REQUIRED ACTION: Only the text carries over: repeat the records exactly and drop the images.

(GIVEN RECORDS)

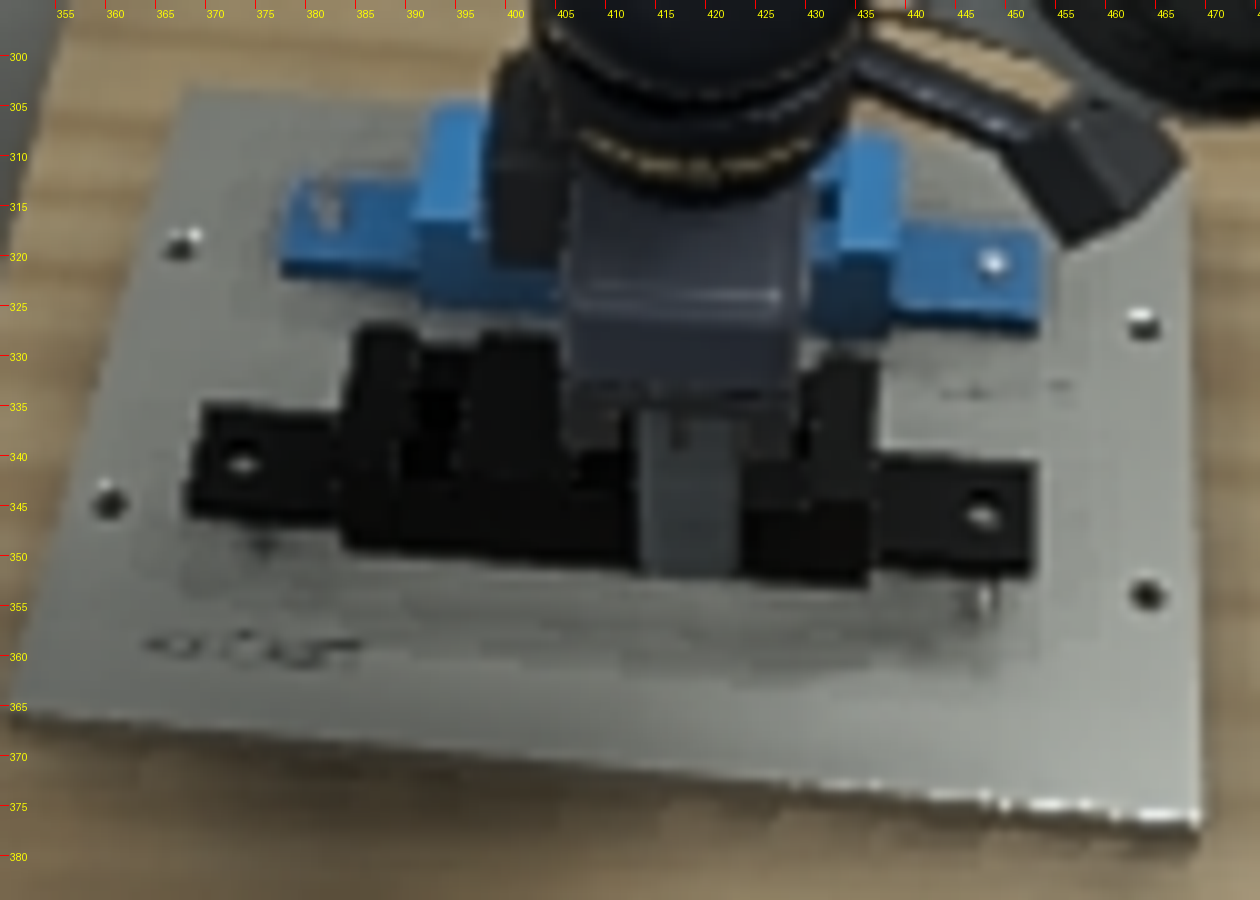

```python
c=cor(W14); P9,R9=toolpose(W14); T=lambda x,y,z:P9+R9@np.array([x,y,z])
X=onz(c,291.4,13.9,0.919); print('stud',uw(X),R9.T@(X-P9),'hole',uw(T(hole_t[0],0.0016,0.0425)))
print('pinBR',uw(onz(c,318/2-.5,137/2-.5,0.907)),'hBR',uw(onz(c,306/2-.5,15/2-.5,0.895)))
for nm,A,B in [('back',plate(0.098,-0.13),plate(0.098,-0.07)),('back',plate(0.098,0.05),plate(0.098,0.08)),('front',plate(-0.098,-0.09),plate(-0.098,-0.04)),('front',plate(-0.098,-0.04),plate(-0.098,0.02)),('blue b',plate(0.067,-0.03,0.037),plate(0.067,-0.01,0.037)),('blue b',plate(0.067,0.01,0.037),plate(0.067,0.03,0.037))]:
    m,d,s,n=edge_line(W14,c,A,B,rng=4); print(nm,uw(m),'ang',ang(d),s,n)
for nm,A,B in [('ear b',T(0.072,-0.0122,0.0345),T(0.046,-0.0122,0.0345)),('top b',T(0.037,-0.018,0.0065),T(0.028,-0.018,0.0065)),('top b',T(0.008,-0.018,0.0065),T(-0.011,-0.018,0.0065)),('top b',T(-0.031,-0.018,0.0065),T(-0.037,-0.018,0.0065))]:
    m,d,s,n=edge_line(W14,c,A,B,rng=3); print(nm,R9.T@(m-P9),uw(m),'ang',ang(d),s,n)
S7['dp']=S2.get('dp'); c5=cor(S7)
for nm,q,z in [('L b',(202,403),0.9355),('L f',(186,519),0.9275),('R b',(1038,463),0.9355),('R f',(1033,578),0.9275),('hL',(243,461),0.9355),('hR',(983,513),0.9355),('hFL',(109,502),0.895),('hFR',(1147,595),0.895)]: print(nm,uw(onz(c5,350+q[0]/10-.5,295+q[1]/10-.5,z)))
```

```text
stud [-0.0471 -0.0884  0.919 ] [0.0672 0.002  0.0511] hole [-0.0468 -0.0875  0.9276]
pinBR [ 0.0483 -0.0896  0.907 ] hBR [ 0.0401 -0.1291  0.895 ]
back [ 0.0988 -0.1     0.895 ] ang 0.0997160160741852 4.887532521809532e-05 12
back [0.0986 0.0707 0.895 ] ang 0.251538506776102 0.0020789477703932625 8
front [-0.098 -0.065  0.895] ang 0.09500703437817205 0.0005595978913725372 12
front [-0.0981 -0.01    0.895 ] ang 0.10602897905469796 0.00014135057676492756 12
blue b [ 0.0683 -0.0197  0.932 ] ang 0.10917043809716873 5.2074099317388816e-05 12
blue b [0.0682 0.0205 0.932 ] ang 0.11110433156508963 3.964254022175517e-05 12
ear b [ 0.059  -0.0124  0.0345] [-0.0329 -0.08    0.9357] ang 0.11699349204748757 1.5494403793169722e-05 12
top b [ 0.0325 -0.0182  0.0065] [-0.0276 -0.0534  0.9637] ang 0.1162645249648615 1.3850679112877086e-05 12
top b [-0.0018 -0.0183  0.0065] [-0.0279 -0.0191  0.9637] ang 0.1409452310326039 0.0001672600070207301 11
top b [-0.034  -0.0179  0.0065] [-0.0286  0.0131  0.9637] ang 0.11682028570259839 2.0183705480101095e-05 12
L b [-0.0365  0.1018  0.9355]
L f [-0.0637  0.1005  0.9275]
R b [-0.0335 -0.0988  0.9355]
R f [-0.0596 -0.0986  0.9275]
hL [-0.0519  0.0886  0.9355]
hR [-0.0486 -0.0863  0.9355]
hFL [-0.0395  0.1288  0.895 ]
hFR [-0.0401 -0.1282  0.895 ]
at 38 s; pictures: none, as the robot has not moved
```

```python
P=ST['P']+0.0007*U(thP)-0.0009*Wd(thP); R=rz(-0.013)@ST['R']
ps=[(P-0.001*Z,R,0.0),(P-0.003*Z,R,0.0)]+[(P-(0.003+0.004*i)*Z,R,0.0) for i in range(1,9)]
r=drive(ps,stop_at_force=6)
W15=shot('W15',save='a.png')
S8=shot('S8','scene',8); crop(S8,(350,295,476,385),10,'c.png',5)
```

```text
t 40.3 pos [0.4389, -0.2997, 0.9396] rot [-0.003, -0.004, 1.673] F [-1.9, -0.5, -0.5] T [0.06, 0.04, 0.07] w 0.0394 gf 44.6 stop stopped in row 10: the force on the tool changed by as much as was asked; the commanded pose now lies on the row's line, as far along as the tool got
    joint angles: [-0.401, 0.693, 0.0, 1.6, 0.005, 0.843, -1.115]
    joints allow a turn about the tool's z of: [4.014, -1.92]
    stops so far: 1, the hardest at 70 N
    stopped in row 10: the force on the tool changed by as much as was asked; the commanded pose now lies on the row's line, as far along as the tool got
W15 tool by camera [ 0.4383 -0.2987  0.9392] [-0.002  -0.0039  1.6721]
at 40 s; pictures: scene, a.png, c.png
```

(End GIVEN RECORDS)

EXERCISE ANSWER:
```python
c=cor(W14); P9,R9=toolpose(W14); T=lambda x,y,z:P9+R9@np.array([x,y,z])
X=onz(c,291.4,13.9,0.919); print('stud',uw(X),R9.T@(X-P9),'hole',uw(T(hole_t[0],0.0016,0.0425)))
print('pinBR',uw(onz(c,318/2-.5,137/2-.5,0.907)),'hBR',uw(onz(c,306/2-.5,15/2-.5,0.895)))
for nm,A,B in [('back',plate(0.098,-0.13),plate(0.098,-0.07)),('back',plate(0.098,0.05),plate(0.098,0.08)),('front',plate(-0.098,-0.09),plate(-0.098,-0.04)),('front',plate(-0.098,-0.04),plate(-0.098,0.02)),('blue b',plate(0.067,-0.03,0.037),plate(0.067,-0.01,0.037)),('blue b',plate(0.067,0.01,0.037),plate(0.067,0.03,0.037))]:
    m,d,s,n=edge_line(W14,c,A,B,rng=4); print(nm,uw(m),'ang',ang(d),s,n)
for nm,A,B in [('ear b',T(0.072,-0.0122,0.0345),T(0.046,-0.0122,0.0345)),('top b',T(0.037,-0.018,0.0065),T(0.028,-0.018,0.0065)),('top b',T(0.008,-0.018,0.0065),T(-0.011,-0.018,0.0065)),('top b',T(-0.031,-0.018,0.0065),T(-0.037,-0.018,0.0065))]:
    m,d,s,n=edge_line(W14,c,A,B,rng=3); print(nm,R9.T@(m-P9),uw(m),'ang',ang(d),s,n)
S7['dp']=S2.get('dp'); c5=cor(S7)
for nm,q,z in [('L b',(202,403),0.9355),('L f',(186,519),0.9275),('R b',(1038,463),0.9355),('R f',(1033,578),0.9275),('hL',(243,461),0.9355),('hR',(983,513),0.9355),('hFL',(109,502),0.895),('hFR',(1147,595),0.895)]: print(nm,uw(onz(c5,350+q[0]/10-.5,295+q[1]/10-.5,z)))
```

```text
stud [-0.0471 -0.0884  0.919 ] [0.0672 0.002  0.0511] hole [-0.0468 -0.0875  0.9276]
pinBR [ 0.0483 -0.0896  0.907 ] hBR [ 0.0401 -0.1291  0.895 ]
back [ 0.0988 -0.1     0.895 ] ang 0.0997160160741852 4.887532521809532e-05 12
back [0.0986 0.0707 0.895 ] ang 0.251538506776102 0.0020789477703932625 8
front [-0.098 -0.065  0.895] ang 0.09500703437817205 0.0005595978913725372 12
front [-0.0981 -0.01    0.895 ] ang 0.10602897905469796 0.00014135057676492756 12
blue b [ 0.0683 -0.0197  0.932 ] ang 0.10917043809716873 5.2074099317388816e-05 12
blue b [0.0682 0.0205 0.932 ] ang 0.11110433156508963 3.964254022175517e-05 12
ear b [ 0.059  -0.0124  0.0345] [-0.0329 -0.08    0.9357] ang 0.11699349204748757 1.5494403793169722e-05 12
top b [ 0.0325 -0.0182  0.0065] [-0.0276 -0.0534  0.9637] ang 0.1162645249648615 1.3850679112877086e-05 12
top b [-0.0018 -0.0183  0.0065] [-0.0279 -0.0191  0.9637] ang 0.1409452310326039 0.0001672600070207301 11
top b [-0.034  -0.0179  0.0065] [-0.0286  0.0131  0.9637] ang 0.11682028570259839 2.0183705480101095e-05 12
L b [-0.0365  0.1018  0.9355]
L f [-0.0637  0.1005  0.9275]
R b [-0.0335 -0.0988  0.9355]
R f [-0.0596 -0.0986  0.9275]
hL [-0.0519  0.0886  0.9355]
hR [-0.0486 -0.0863  0.9355]
hFL [-0.0395  0.1288  0.895 ]
hFR [-0.0401 -0.1282  0.895 ]
at 38 s; pictures: none, as the robot has not moved
```

```python
P=ST['P']+0.0007*U(thP)-0.0009*Wd(thP); R=rz(-0.013)@ST['R']
ps=[(P-0.001*Z,R,0.0),(P-0.003*Z,R,0.0)]+[(P-(0.003+0.004*i)*Z,R,0.0) for i in range(1,9)]
r=drive(ps,stop_at_force=6)
W15=shot('W15',save='a.png')
S8=shot('S8','scene',8); crop(S8,(350,295,476,385),10,'c.png',5)
```

```text
t 40.3 pos [0.4389, -0.2997, 0.9396] rot [-0.003, -0.004, 1.673] F [-1.9, -0.5, -0.5] T [0.06, 0.04, 0.07] w 0.0394 gf 44.6 stop stopped in row 10: the force on the tool changed by as much as was asked; the commanded pose now lies on the row's line, as far along as the tool got
    joint angles: [-0.401, 0.693, 0.0, 1.6, 0.005, 0.843, -1.115]
    joints allow a turn about the tool's z of: [4.014, -1.92]
    stops so far: 1, the hardest at 70 N
    stopped in row 10: the force on the tool changed by as much as was asked; the commanded pose now lies on the row's line, as far along as the tool got
W15 tool by camera [ 0.4383 -0.2987  0.9392] [-0.002  -0.0039  1.6721]
at 40 s; pictures: scene, a.png, c.png
```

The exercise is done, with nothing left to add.